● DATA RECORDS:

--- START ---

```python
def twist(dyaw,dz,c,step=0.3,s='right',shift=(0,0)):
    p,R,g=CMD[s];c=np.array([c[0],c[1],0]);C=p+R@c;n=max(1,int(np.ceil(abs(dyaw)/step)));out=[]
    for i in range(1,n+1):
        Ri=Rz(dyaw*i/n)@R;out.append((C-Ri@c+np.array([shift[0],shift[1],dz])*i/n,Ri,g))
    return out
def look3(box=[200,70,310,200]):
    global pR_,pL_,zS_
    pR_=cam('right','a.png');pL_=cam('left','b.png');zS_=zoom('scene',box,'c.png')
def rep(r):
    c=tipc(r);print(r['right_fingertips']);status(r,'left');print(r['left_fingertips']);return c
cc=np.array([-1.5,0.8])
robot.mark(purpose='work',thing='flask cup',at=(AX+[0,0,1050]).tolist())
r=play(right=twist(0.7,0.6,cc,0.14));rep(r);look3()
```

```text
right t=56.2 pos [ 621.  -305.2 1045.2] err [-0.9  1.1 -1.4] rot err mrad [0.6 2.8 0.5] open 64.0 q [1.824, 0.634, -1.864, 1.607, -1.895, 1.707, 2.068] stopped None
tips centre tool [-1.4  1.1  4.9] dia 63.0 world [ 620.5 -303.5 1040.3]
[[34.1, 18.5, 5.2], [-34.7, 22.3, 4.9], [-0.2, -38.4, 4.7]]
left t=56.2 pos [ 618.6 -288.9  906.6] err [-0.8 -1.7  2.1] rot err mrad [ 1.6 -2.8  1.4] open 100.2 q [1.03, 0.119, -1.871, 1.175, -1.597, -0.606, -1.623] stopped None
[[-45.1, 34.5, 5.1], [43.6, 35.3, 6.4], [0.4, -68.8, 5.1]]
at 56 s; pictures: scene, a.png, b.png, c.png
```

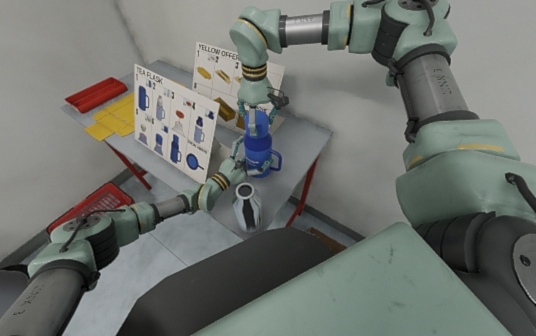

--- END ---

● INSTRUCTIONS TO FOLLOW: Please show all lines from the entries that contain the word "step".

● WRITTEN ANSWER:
def twist(dyaw,dz,c,step=0.3,s='right',shift=(0,0)):
    p,R,g=CMD[s];c=np.array([c[0],c[1],0]);C=p+R@c;n=max(1,int(np.ceil(abs(dyaw)/step)));out=[]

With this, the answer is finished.